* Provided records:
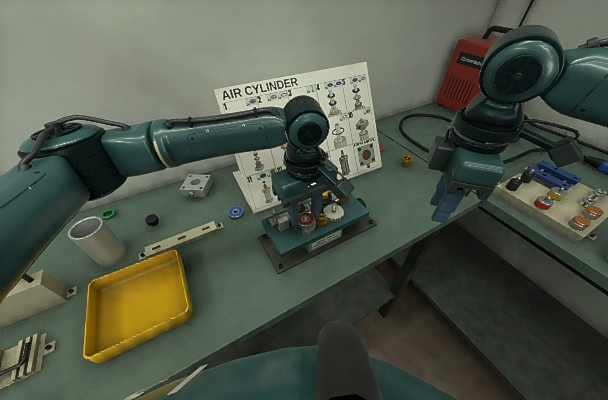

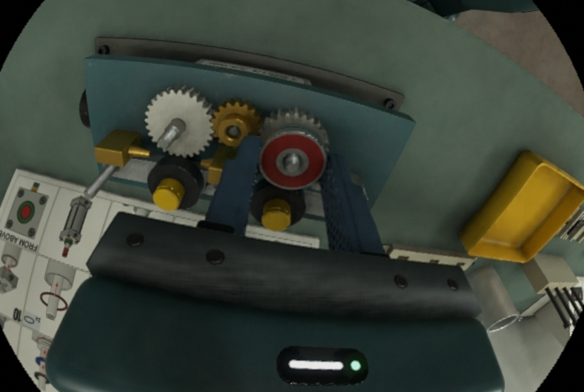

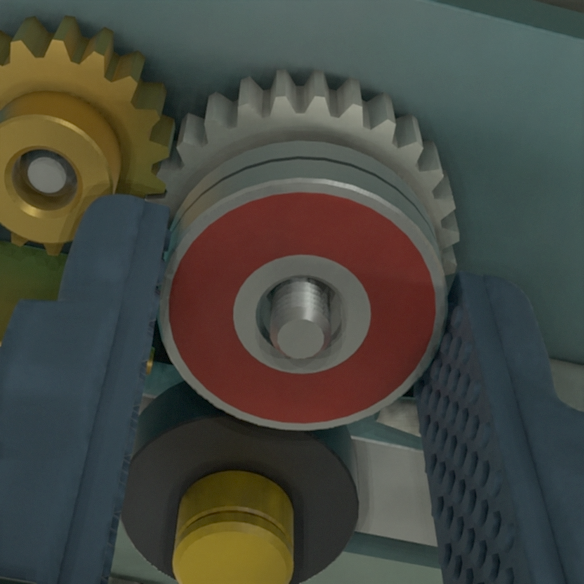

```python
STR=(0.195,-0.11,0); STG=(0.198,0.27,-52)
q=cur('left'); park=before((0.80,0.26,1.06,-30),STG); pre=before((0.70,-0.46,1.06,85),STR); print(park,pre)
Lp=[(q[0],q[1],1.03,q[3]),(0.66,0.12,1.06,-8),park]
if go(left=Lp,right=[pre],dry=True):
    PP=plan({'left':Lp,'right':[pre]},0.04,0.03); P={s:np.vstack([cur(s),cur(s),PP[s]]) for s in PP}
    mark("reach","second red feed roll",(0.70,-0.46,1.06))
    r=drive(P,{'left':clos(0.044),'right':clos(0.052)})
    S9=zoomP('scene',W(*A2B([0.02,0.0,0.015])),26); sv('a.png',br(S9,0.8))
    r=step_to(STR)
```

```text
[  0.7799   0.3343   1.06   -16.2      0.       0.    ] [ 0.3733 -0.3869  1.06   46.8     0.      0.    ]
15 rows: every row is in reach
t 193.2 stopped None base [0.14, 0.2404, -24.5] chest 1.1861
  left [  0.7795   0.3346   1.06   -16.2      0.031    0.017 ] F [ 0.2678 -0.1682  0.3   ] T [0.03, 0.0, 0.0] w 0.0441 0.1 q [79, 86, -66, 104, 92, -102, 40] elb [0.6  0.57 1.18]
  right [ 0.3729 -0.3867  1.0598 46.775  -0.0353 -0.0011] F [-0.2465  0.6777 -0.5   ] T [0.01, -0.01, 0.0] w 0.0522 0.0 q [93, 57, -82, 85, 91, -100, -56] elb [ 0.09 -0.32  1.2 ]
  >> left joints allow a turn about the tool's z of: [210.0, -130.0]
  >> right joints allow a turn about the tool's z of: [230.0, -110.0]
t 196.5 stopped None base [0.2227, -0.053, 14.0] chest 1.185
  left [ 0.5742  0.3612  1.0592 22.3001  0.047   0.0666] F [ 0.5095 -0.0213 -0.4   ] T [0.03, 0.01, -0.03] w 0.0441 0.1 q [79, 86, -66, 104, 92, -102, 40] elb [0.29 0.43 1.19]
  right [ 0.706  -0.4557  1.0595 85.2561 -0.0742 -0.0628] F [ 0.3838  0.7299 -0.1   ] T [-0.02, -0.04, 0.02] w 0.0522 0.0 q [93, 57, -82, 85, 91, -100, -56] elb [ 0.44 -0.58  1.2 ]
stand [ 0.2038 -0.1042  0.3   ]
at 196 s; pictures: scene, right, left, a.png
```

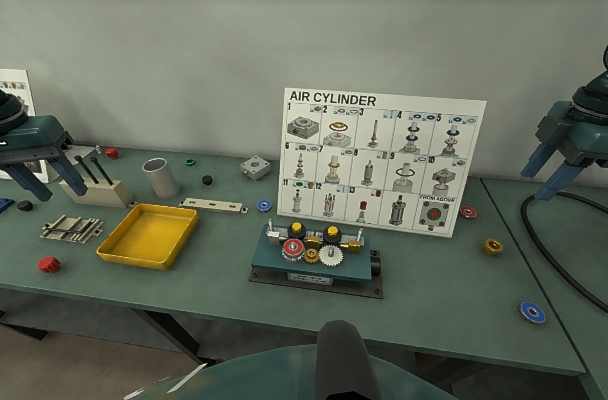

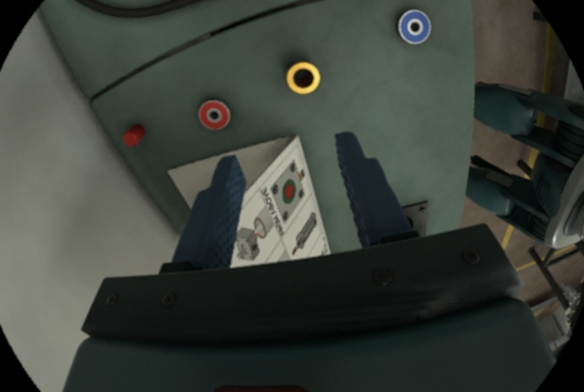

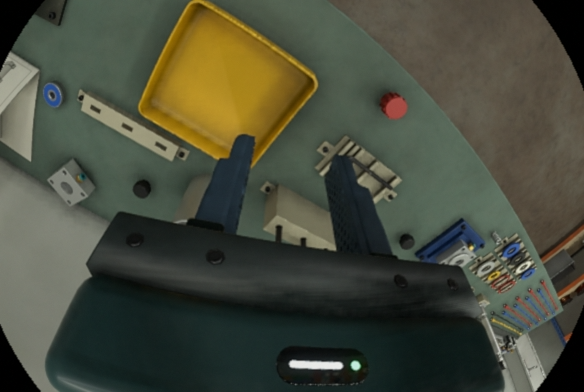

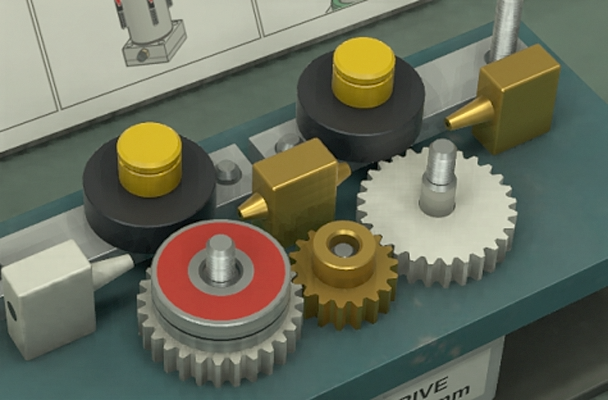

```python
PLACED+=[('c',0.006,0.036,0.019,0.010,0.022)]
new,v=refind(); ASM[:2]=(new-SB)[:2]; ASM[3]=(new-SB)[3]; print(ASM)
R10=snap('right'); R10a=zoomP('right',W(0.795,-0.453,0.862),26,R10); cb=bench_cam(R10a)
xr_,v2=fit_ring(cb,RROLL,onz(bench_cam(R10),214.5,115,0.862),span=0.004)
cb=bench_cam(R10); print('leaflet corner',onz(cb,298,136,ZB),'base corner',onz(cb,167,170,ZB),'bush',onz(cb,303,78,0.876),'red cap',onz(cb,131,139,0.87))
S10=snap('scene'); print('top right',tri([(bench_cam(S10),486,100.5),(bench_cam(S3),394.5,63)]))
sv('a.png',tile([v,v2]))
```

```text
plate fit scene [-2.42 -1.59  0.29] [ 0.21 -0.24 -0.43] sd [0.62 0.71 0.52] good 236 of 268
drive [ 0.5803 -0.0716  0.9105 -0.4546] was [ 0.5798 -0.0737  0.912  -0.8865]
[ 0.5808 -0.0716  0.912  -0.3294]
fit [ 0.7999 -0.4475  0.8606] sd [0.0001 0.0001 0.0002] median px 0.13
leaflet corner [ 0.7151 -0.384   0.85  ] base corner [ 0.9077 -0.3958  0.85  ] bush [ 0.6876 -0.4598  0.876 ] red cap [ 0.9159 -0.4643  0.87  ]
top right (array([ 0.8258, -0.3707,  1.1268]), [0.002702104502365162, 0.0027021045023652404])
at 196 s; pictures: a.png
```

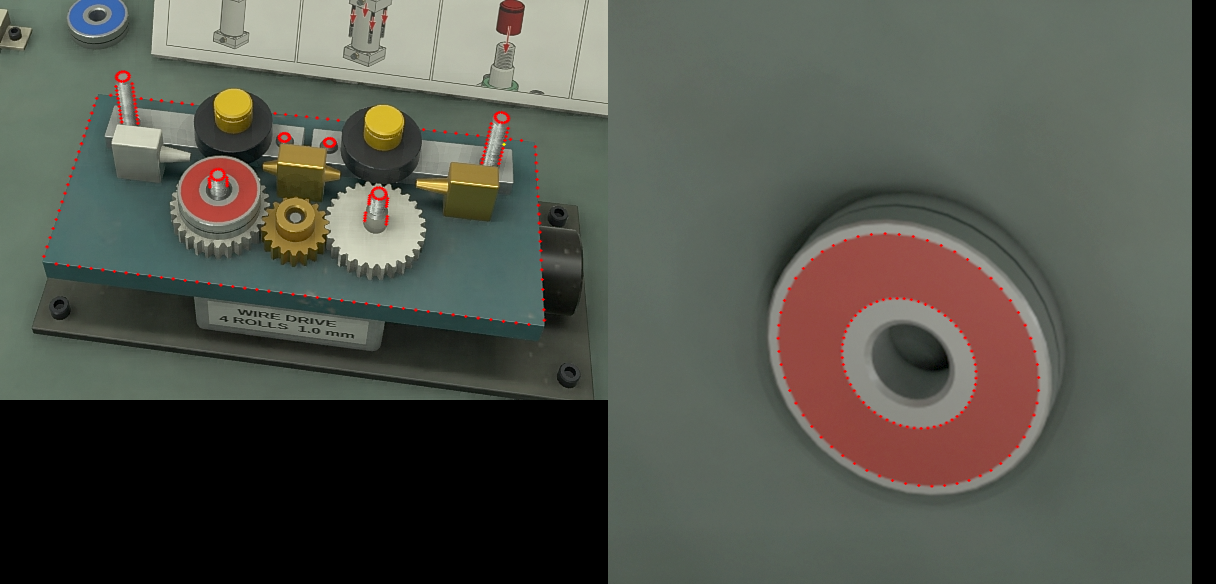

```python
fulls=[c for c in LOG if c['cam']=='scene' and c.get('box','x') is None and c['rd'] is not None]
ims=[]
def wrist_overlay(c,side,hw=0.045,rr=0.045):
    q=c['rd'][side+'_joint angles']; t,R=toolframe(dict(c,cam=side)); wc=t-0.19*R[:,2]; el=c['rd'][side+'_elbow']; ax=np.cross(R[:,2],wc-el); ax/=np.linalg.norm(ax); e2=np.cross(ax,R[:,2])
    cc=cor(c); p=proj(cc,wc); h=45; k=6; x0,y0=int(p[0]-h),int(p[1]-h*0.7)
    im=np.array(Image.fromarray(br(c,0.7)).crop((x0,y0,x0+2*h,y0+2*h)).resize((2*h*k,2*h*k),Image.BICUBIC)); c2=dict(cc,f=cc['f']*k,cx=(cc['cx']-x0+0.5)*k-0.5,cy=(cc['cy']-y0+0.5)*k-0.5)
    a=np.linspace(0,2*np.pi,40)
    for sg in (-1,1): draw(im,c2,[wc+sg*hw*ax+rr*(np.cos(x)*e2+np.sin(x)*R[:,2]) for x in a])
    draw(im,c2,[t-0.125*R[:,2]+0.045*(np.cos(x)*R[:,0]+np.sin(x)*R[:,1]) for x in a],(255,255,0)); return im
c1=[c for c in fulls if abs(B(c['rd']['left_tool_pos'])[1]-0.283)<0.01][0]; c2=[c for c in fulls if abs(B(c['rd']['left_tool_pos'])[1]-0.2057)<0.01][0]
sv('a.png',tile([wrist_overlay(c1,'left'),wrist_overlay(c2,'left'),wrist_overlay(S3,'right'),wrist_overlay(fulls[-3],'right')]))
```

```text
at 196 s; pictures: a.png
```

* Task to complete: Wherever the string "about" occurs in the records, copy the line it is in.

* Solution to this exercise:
  >> left joints allow a turn about the tool's z of: [210.0, -130.0]
  >> right joints allow a turn about the tool's z of: [230.0, -110.0]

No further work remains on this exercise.